Sofia mengenang hari-hari di mana dia duduk minum anggur bersama Papa. Di mana dia bisa bercerita macam-macam pada lelaki itu. Sofia biasanya akan turun dari lantai atas dan akan menemukan Papa sedang duduk di sofa kulitnya yang besar sambil ditemani botol anggur dan gelas yang telah dituang setengah penuh. “Hai beautiful,” Papa biasa memanggilnya dengan ceria. “Sini, minum anggur.”

Lelaki itu adalah perintis sebuah bank yang kemudian beranak perusahaan pembiayaan. Dia salah satu pebisnis dalam negeri yang diperhitungkan. Dia telah bercerai dengan mantan istrinya – yang tidak kalah kaya – namun tetap menjaga hubungan mesra dengan kedua anak gadisnya. Dia sendiri menjalin hubungan dengan banyak perempuan, dan sangat terbuka tentang itu. Namun Sofia tidak keberatan dengan semua keadaan keluarganya. Semua pacar Papa baik-baik. Sofia adalah remaja yang dewasa – dia tahu bahwa tidak semua keluarga beruntung untuk bisa bertahan pada definisi tradisional suami, istri, dan anak-anak. Bahwa keluarga adalah keluarga, tidak peduli bagaimana bentuk dan strukturnya, selama anggotanya saling menerima, mencintai dan menopang satu sama lain saat salah satu dari mereka membutuhkan, maka itu lebih dari cukup.

Sofia menangis terisak-isak di tempat tidurnya yang baru dan asing. Papa yang begitu dia disayangi, seorang keluarga yang amat dia percaya, telah berubah menjadi begitu bengis dalam semalam. Hanya karena Sofia berbeda.

Putri

Putri tidak pernah melihat Sofia lagi untuk waktu yang lama. Bapak Sofia telah menelepon Ibu Putri dan memberitahukan segalanya. Perempuan itu tidak percaya begitu saja omongan pria asing, dan segera menanyakan kebenaran kabar tersebut pada anaknya satu-satunya.

Putri mendongak dari buku yang dibacanya. “Apa yang kau dengar itu benar, Mama.” Mendengar itu, perempuan tua itu menggeleng-gelengkan kepala sambil menangis.

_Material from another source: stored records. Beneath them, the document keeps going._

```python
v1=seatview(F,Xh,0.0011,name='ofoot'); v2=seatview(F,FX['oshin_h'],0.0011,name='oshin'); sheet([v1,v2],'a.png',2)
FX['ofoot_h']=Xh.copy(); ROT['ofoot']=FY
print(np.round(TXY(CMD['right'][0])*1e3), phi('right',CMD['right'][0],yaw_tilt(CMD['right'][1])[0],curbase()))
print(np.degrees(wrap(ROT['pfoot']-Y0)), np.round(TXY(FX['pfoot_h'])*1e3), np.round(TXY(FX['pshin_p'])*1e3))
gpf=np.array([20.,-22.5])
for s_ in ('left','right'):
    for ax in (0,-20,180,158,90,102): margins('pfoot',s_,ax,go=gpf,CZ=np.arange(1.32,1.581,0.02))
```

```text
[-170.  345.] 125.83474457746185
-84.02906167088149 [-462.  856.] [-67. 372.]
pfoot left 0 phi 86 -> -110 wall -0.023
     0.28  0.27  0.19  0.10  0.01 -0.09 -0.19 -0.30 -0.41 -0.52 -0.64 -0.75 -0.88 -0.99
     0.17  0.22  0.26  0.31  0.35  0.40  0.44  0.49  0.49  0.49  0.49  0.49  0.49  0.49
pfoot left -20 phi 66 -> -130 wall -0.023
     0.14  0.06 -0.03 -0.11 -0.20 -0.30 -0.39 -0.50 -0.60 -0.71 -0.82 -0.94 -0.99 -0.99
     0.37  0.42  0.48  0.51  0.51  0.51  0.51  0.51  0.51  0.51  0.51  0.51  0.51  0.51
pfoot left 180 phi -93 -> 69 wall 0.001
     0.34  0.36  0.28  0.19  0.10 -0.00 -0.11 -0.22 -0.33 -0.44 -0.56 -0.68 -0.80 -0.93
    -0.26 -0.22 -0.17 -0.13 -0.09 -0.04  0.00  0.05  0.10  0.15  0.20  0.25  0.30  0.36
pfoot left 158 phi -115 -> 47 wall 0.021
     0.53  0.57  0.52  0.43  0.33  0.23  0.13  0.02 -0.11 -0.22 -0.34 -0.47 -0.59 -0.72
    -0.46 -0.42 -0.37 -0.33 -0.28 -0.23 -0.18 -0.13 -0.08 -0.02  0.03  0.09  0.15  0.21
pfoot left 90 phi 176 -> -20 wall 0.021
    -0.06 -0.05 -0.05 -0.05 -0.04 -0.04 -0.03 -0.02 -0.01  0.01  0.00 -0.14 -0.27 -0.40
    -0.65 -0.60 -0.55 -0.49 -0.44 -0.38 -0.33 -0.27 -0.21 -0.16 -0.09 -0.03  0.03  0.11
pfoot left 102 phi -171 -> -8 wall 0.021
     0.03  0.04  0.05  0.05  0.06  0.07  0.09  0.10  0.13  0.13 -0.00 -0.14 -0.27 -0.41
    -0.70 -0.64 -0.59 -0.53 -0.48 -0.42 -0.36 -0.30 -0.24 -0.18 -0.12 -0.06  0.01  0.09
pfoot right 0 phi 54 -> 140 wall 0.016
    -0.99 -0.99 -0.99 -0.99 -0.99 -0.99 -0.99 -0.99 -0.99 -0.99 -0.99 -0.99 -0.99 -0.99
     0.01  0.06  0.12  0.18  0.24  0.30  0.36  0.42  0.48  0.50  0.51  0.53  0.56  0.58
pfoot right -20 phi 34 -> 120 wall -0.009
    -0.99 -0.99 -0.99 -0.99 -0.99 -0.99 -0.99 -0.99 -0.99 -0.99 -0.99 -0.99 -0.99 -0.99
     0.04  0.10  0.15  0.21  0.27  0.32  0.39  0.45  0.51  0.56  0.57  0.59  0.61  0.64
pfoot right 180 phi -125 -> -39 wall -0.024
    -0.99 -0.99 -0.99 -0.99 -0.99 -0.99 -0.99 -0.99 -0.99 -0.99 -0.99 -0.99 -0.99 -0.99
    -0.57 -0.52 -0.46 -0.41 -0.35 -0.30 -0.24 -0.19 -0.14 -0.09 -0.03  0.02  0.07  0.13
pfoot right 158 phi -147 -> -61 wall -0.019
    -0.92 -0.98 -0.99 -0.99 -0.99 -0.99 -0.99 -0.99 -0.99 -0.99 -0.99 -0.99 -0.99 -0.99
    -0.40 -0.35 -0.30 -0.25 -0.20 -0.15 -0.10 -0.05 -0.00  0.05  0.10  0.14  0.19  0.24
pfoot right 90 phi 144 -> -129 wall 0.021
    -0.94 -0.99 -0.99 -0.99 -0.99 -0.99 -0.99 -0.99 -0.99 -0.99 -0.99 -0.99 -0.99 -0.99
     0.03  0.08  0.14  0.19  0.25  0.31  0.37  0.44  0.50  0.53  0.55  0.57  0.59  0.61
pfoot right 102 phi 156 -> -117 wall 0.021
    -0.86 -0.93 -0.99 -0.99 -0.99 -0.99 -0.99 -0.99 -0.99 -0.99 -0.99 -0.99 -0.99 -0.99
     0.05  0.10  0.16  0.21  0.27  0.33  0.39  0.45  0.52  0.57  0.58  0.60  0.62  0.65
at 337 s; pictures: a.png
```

Putri adalah anak yang serba bisa. Dia begitu cemerlang di sekolah. Dia pandai menyanyi. Dia pandai memasak. Dia ahli komputer. Dia bisa mendesain sebuah aplikasi sederhana yang dalam hitungan menit. Dia juga yang membantu sekolah elitenya itu membuat jaringan sistem pengamanan yang kompleks. Dia bisa dengan mudah menyabet beasiswa-beasiswa paling bergengsi untuk dikirim ke Jerman, Belanda, dan Amerika. Namun dia memilih universitas negeri demi menemani ibunya yang tua dan sakit-sakitan. Bapaknya meninggal sepuluh tahun yang lalu. Jadi dia menyayangi ibunya dengan segenap jiwa raganya, dan bertekad tidak akan meninggalkan sisinya meski bom dijatuhkan di atas rumahnya.

Kini, di hadapan ibunya yang masih menangis sedu sedan, Putri tidak tahu harus berbuat apa. Dia terbiasa menangani segalanya dengan efisien. Kali ini dia seperti truk besar mogok di tengah jalan ramai. Menjulang dan kikuk dilihat banyak orang.

Pertama kali Putri berkenalan dengan Sofia adalah pada sebuah latihan musik untuk misa akhir semester. Dia akan membawakan sebuah lagu diiringi permainan gitar Sofia. Ketika menyanyi, Putri mengangkat tangan dan menjentikkan jarinya sesuai irama. Dia mengayunkan badannya ke kanan dan ke kiri, mengangguk-anggukkan kepala.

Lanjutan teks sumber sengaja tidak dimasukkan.